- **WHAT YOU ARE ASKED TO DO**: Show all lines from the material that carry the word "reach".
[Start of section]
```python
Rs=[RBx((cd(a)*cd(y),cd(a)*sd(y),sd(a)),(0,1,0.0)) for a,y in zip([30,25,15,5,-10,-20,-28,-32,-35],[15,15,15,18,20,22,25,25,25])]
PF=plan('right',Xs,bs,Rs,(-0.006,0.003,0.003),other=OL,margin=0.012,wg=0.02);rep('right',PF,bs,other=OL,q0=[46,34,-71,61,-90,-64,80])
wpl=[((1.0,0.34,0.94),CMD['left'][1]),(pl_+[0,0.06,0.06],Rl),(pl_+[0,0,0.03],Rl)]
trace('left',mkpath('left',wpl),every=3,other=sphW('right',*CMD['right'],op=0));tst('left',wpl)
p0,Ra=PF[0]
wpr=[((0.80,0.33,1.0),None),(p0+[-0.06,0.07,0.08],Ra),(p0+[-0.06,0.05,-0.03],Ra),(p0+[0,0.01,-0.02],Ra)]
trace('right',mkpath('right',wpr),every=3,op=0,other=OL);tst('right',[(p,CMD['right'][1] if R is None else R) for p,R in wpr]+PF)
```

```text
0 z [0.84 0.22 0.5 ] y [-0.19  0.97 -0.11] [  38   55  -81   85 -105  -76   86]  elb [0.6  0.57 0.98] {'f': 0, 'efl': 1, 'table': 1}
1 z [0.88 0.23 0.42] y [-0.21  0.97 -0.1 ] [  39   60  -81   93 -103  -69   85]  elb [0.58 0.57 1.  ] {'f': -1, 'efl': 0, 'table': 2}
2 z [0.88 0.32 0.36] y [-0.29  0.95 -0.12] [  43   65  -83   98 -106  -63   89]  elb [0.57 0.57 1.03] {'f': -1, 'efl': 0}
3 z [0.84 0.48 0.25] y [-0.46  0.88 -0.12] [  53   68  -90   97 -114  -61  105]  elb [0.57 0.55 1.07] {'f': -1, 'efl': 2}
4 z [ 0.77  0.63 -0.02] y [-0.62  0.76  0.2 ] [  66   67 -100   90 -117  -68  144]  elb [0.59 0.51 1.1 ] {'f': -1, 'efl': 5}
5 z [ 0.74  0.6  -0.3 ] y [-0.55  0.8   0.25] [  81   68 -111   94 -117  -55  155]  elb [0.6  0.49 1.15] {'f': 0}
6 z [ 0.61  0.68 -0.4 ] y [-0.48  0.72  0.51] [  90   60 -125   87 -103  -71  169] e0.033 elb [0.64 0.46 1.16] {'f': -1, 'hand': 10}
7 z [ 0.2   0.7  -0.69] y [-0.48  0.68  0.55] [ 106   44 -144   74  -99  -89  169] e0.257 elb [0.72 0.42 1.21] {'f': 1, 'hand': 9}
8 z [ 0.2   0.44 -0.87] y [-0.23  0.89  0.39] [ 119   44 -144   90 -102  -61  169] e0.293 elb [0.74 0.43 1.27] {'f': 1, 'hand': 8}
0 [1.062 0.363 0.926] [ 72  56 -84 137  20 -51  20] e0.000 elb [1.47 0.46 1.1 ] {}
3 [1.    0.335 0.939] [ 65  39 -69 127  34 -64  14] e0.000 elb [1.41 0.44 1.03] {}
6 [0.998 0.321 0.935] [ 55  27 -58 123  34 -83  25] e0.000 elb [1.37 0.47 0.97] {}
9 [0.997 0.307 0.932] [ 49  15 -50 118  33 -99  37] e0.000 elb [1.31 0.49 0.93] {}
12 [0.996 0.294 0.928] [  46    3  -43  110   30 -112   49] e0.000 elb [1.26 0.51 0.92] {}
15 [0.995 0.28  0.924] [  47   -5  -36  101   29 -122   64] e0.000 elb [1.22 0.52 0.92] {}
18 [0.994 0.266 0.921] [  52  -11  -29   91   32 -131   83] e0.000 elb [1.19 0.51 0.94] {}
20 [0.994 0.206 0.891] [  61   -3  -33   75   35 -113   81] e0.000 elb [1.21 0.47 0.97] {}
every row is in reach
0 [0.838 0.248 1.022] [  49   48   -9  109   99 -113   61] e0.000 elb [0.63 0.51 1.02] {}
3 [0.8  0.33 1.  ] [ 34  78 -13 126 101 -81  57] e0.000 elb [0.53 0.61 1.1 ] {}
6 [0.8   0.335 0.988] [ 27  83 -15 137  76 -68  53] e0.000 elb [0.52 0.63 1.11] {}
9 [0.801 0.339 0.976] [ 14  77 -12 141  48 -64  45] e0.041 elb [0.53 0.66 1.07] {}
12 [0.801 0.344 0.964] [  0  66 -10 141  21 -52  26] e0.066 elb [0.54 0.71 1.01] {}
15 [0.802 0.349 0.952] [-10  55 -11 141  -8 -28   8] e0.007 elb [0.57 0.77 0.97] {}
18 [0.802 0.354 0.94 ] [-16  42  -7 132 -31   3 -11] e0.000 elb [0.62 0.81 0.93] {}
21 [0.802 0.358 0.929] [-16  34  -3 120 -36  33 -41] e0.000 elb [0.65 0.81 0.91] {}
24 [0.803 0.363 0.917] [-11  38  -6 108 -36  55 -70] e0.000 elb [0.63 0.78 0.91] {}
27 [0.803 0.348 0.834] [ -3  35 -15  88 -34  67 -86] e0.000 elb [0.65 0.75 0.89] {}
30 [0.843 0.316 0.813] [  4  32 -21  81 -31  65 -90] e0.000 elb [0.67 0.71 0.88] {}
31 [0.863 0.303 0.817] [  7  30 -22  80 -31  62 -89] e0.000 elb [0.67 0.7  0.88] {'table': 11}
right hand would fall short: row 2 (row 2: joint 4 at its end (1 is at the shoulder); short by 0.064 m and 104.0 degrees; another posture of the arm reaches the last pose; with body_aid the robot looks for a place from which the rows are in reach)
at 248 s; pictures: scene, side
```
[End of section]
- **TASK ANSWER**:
every row is in reach
right hand would fall short: row 2 (row 2: joint 4 at its end (1 is at the shoulder); short by 0.064 m and 104.0 degrees; another posture of the arm reaches the last pose; with body_aid the robot looks for a place from which the rows are in reach)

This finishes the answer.